Старшим по званию оказался урядник Ткачев, он-то и подал команду. Надо было добраться до расположения, и как можно быстрее. Сейчас каждое лыко в строку будет, если поезд сгорел – приедут разбираться. Узнают по самоволку – попадет всем по первое число...
– Иван... Бери Митяя и вперед. Поможешь ему! Пошли! Быстрее!
Потанцевали с барышнями, б...
– Братцы... а может, на станции... поможем, – запаленно дыша, выдал кто-то.
– Без тебя помогут... Чем ты там поможешь... голыми руками?
– Голым х...
– Гы...
– Разговорчики! Кто там? Зараз, если весело, пусть Митяя тащить помогает!
– Сам пойду...
– Без разговоров! Взгакались, как бабы!
Темно, только зловещие отблески разгорающегося пожара по правую руку. Под ногами – не пойми что, посадки какие-то, бежать тяжело. Уже слышны рвущие душу надрывные звуки сирен... знак беды. Впереди лес... зловещий лес. Лес, где прячется снайпер, который уже наделал дел и может решиться наделать еще...
Хотя нет... ему тоже сваливать пора...
– Дорога! Братцы, дорога!
И не успели они пробежать по ней и сотни метров, как началось...

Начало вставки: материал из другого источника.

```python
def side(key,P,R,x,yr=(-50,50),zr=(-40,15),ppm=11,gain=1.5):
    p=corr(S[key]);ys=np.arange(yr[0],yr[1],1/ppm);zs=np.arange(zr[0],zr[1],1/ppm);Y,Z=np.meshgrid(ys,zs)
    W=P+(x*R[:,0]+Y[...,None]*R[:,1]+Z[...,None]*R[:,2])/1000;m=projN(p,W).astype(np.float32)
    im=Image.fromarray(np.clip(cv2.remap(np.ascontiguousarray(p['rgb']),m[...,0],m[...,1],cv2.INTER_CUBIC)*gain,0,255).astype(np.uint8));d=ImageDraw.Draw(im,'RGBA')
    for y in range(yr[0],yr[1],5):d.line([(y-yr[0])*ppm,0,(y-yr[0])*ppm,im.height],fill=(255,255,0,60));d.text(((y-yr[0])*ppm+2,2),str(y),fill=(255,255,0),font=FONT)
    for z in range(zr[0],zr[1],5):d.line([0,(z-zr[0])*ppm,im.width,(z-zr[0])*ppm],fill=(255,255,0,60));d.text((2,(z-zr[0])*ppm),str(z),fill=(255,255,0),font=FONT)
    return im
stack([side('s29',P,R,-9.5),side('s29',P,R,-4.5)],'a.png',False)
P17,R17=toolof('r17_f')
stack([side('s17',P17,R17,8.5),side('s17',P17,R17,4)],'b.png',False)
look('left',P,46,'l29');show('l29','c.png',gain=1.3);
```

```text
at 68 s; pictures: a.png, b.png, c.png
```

Впереди взревела мотором машина, резанули поставленные на дальний свет фары, и хлопнули выстрелы, отрывисто и сухо – раз, другой, третий. Били из пистолета. Казаки шарахнулись, уходя от света, от пуль в спасительную тьму, машина рванула на них... А Тихон, чуть замешкавшись, решил, что терять уже нечего – и изо всех сил метнул свою свинцовую, тяжелую плашку чуть выше осатанелых, горящих желтым огнем фар.

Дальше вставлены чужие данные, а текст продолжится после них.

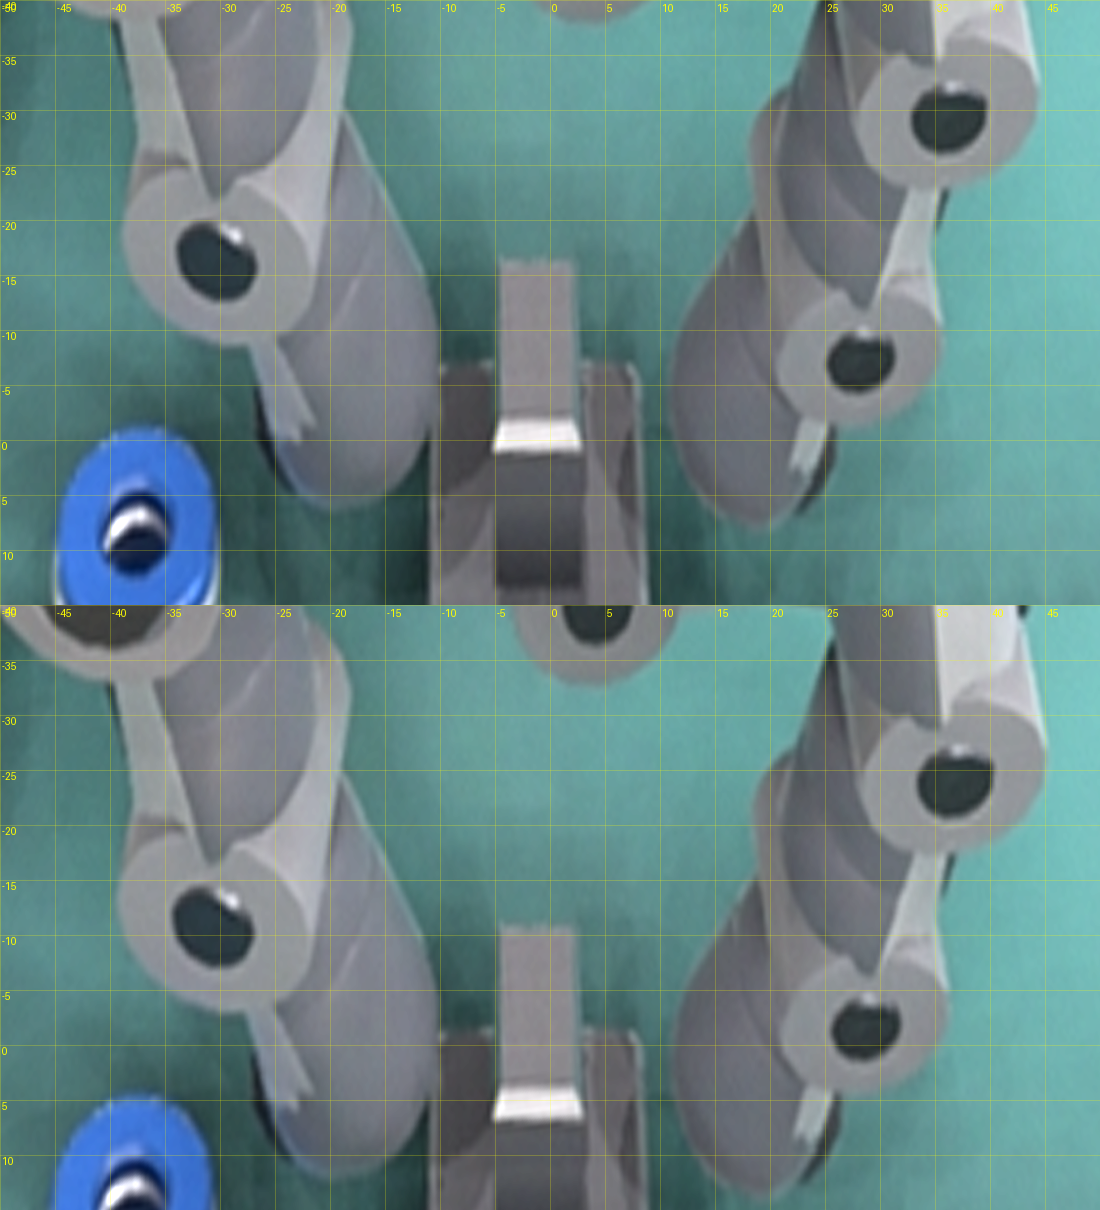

Машина пронеслась мимо, так близко, что едва не задела... но звук ее мотора поперхнулся на высокой ноте и заглох, машина теряла скорость. Светом фар запалило ночное зрение, перед глазами были только плавающие круги да желтое зарево... но машина теряет скорость, он это понял точно. На ходу протирая кулаком глаза, Тихон рванул следом.
Диверсант сам облегчил ему задачу. Открыл дверь и старался выйти, ошеломленный внезапным ударом неизвестно откуда, осыпанный битым стеклом. То ли он увидел приближающегося казака, то ли услышал, но он попытался поднять пистолет и выстрелить. Первым ударом Тихон не сбил его с ног – только сбил прицел, пистолет хлопнул, и пуля улетела куда-то вправо, а вот вторым он врезал от души, со всей мочи. Тут же подскочили и казаки...
– Бей!
– Он Петруху вбил, бей!!!!
– Узы его!
Набросились все, кто уцелел, вбивая, втаптывая в дорогу свой страх...
– Прекратить!
Хлестко грохнул выстрел, казаки остановились. Ткачев добыл-таки пистолет, добрался до него...
– Прекратить! Живьем!
– Он Петруху убил!
– Живьем! – повторил Ткачев. – Назад, убью!
Казаки, сорвав злобу, чуть присмирели, ворча, отошли в сторону от растоптанного на дороге тела.
– Идите, гляньте, что с Петрухой! Берем машину и в расположение!